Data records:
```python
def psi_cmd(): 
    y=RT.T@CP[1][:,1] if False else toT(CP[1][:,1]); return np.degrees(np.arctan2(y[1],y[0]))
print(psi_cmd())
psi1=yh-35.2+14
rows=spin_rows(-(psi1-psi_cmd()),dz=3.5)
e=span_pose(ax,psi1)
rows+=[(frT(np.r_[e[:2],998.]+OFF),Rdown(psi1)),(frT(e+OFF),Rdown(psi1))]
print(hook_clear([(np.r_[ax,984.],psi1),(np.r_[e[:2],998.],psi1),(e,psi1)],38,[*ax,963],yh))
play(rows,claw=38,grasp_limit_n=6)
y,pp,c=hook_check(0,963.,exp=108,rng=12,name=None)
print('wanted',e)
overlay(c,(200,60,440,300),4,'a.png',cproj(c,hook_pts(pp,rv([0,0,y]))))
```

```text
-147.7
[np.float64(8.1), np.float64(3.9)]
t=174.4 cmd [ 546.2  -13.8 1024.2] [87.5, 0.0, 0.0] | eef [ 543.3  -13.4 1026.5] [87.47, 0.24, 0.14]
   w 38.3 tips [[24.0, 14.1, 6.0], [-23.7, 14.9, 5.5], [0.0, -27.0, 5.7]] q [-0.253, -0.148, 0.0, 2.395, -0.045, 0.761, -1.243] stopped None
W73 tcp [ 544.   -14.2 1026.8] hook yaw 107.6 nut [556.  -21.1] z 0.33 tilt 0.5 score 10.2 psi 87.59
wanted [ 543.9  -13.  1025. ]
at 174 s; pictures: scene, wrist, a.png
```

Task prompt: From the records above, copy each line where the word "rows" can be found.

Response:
rows=spin_rows(-(psi1-psi_cmd()),dz=3.5)
rows+=[(frT(np.r_[e[:2],998.]+OFF),Rdown(psi1)),(frT(e+OFF),Rdown(psi1))]
play(rows,claw=38,grasp_limit_n=6)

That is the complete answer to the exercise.